Having that body next to her in bed made her feel safe, feminine, and hot. Really, really hot.
She’d wanted him from the moment she woke in his tent in the forest.
His sex was already well on the way to rock hard, and her vaginal walls contracted in response, sending shivers of sensation through her.
Her lungs struggled to get enough air as her entire body flushed with heat.
He looked at her, his expression turning feral as he took in her reaction to him, none of which did she make the least effort to hide.
This between them, at least, was as real as it got. No fantasy needed.
They were so hot together, they could melt the glacier cap on Mount Everest.
He made a primitive sound as he crossed the distance between them to yank her fully clothed body against his naked one. “You drive me bat-shit crazy when you look at me like that. You always have.”
“Like what?” she taunted, making free with her hands all over his exposed skin.

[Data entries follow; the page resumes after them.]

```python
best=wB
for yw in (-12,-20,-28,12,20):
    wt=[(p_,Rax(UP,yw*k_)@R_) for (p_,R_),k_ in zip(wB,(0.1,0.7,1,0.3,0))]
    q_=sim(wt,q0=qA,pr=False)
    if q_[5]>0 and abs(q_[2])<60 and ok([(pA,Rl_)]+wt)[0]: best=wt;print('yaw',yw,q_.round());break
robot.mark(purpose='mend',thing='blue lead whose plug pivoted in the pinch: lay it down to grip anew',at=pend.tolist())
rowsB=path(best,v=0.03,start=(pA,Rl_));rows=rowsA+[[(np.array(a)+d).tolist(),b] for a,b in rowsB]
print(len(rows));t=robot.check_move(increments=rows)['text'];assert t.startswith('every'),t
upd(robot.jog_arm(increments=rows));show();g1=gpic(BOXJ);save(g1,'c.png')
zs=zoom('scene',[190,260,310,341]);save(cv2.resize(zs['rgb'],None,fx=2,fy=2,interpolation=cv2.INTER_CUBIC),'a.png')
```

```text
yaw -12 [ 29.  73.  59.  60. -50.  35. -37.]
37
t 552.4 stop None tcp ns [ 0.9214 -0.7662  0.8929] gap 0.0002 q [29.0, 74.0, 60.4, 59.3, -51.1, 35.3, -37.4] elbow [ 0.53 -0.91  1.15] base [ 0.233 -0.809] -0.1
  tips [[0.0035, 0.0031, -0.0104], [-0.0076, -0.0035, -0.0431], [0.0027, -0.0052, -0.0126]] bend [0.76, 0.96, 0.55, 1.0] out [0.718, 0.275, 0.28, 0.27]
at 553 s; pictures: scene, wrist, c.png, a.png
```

“Like you can’t wait for me to be inside you.”
“I can’t.”
That sound, almost a whimper, mostly a growl, came out of his throat again.
He had scars that showed he hadn’t spent his entire career at the end of a sniper’s rifle. She traced them now with her fingers.
As she touched one on his chest, he said. “Extraction in South America.”
She nodded, leaning forward to kiss the scar. Then she licked over it, tasting his salty male skin, bringing back visceral memories she had thought were buried so deep, even she couldn’t find them again.
That first weekend of leave he’d had from the Marines that he hadn’t told his family about. Only Rachel.
She hadn’t told anyone else, either, except Linny.
Rachel hadn’t had to lie to her grandmother about staying over with a friend. Because Grandmother simply hadn’t asked. Or cared.
A freshman in high school, Linny had thought it wildly romantic that Kadin wanted to spend the time alone with Rachel and encouraged Rachel to go.
Kadin had rented a hotel room downtown, spoiling Rachel with an in-room whirlpool bath (which they’d made delicious use of several times over the weekend) and a romantic steak dinner delivered by room service.